The paper points to EBRI data showing that a 65-year-old couple may need up to $400,000 to cover health care costs in retirement, but reminds readers that most of the “astronomical numbers” often correspond to a few unfortunate people who experience very high expenses over a prolonged period. 

According to T. Rowe Price’s estimates, half of retirees with traditional Medicare (Parts A and B), a prescription drug plan (Part D) and Medigap will spend less than $1,100 a year on out-of-pocket expenses, and only 1 in 10 will likely spend more than $4,500 a year on these expenses. The paper further observes that someone spending $4,500 in out-of-pocket expenses will not necessarily keep doing so for the rest of his or her life.

“Your actual health care expenses will be a combination of regular, predictable expenses that you can budget for and, for most people, a smaller component of variable expenses that you can manage from your savings,” says Banerjee. 

Moreover, he notes that the burden of health care costs seems higher when the cumulative approach is applied to health care costs alone without including income and assets. The paper explains, for example, that if health care costs are treated as a lump sum, then applying that framework to the entire financial situation of a household – including retirement savings, income generated from retirement savings and lifetime Social Security payments – makes the lump sum health care cost estimate seem much less intimidating. 

“This example clearly shows that the perception of risk changes based on how these costs are framed,” says Banerjee. “Instead of converting everything into a cumulative lump-sum amount covering decades, it is better – and more prescriptive – to provide annual or point-in-time estimates because that is how most people assess these numbers,” he emphasizes. 

Don’t Panic

So what guidance can advisors offer?
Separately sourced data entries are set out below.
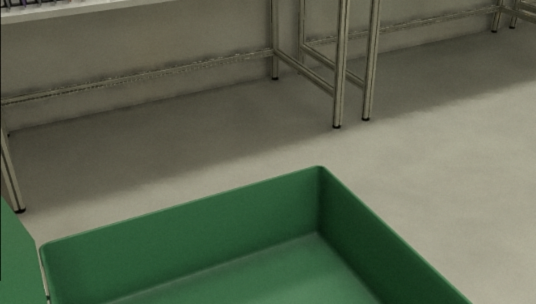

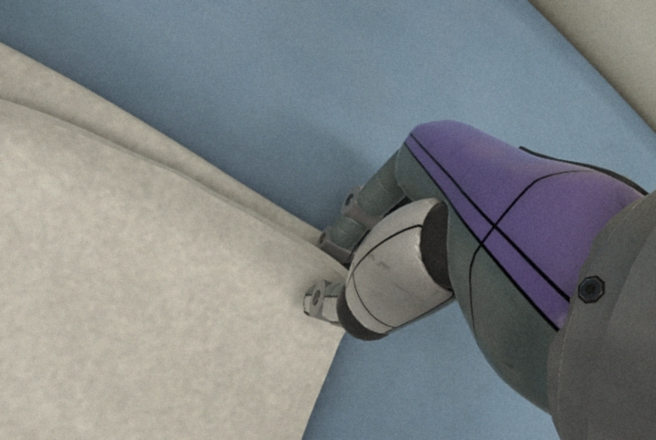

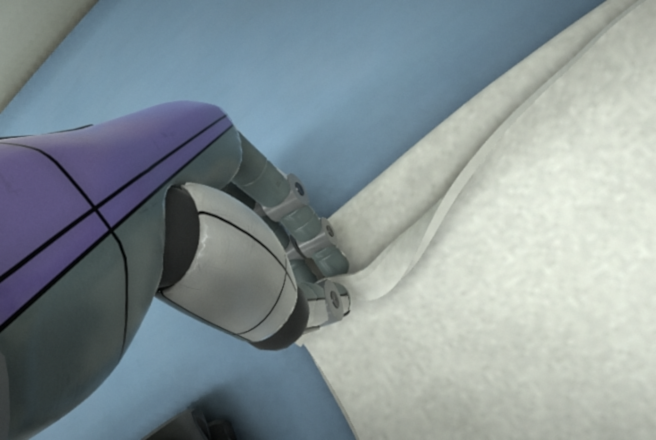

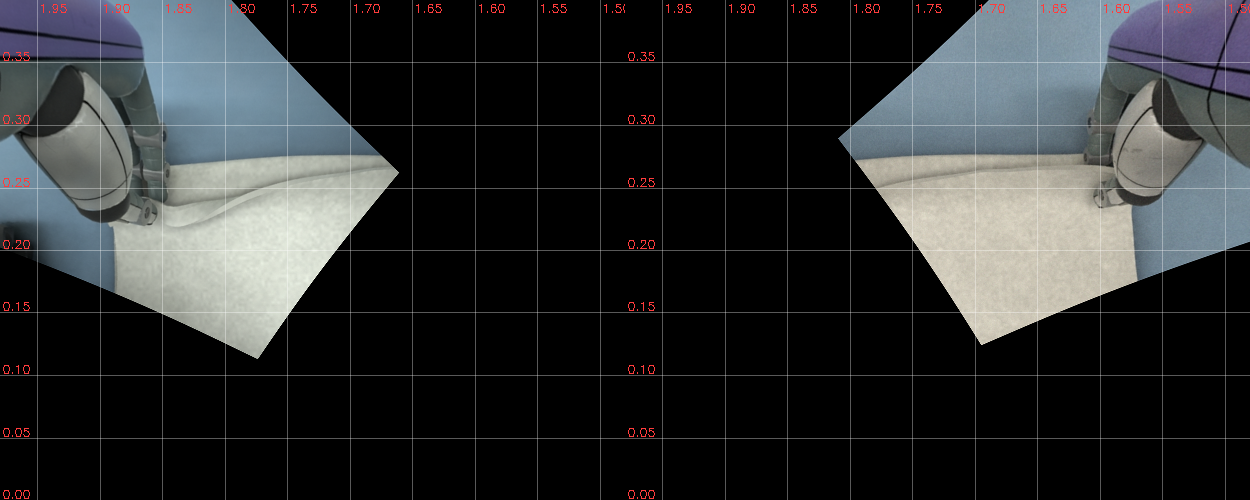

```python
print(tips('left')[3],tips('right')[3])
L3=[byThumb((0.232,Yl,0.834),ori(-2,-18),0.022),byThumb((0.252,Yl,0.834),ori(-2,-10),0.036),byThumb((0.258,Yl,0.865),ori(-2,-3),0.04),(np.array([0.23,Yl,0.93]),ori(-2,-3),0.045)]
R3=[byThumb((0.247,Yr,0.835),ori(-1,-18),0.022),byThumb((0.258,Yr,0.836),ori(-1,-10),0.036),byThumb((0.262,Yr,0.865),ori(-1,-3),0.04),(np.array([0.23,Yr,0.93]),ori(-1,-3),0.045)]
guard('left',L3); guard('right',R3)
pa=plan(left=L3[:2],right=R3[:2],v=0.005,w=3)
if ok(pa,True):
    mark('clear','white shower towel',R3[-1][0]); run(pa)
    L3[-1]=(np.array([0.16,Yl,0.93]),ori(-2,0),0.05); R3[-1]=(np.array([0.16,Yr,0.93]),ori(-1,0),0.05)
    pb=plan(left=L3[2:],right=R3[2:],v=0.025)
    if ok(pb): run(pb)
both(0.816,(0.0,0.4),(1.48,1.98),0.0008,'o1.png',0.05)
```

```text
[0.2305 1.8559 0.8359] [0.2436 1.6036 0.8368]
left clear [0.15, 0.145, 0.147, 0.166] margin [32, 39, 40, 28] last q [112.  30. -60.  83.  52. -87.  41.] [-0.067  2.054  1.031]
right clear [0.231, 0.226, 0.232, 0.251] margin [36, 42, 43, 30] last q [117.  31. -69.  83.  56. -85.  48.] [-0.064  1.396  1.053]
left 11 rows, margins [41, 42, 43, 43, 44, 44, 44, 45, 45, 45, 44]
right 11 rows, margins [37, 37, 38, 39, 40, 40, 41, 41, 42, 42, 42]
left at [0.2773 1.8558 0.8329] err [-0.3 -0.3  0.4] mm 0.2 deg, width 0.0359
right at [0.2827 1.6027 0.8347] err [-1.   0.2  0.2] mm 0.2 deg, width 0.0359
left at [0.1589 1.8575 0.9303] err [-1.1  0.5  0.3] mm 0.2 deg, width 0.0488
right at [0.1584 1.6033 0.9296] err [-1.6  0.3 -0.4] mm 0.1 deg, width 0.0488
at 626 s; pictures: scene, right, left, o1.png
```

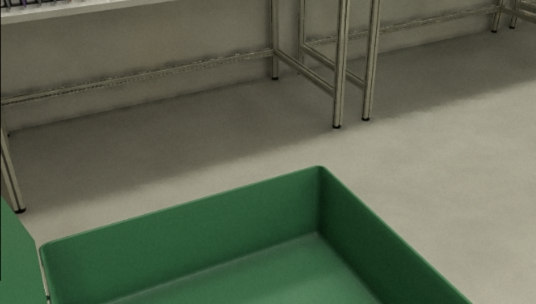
Banerjee suggests that the first step is to “replace panic with prudent planning” by presenting health care expenses rationally, as a combination of predictable monthly expenses that can be budgeted for and less predictable expenses that can be managed from savings. 

Advisors should next emphasize careful consideration of Medicare options, comparing premiums, coverage and out-of-pocket expenses. And finally, he recommends keeping a liquid cash reserve to help cover unpredictable expenses, replenishing it each year based on the previous year’s expenditures.

Banerjee further observes that the advantage of this approach is that one does not have to hold enormously large sums in savings accounts in advance of retirement and forgo investment or interest earnings. “After allocating for the annual out-of-pocket health care expense needs, retirees can keep the rest of their assets invested and benefit from potential returns to meet their other needs, including long-term care,” he says.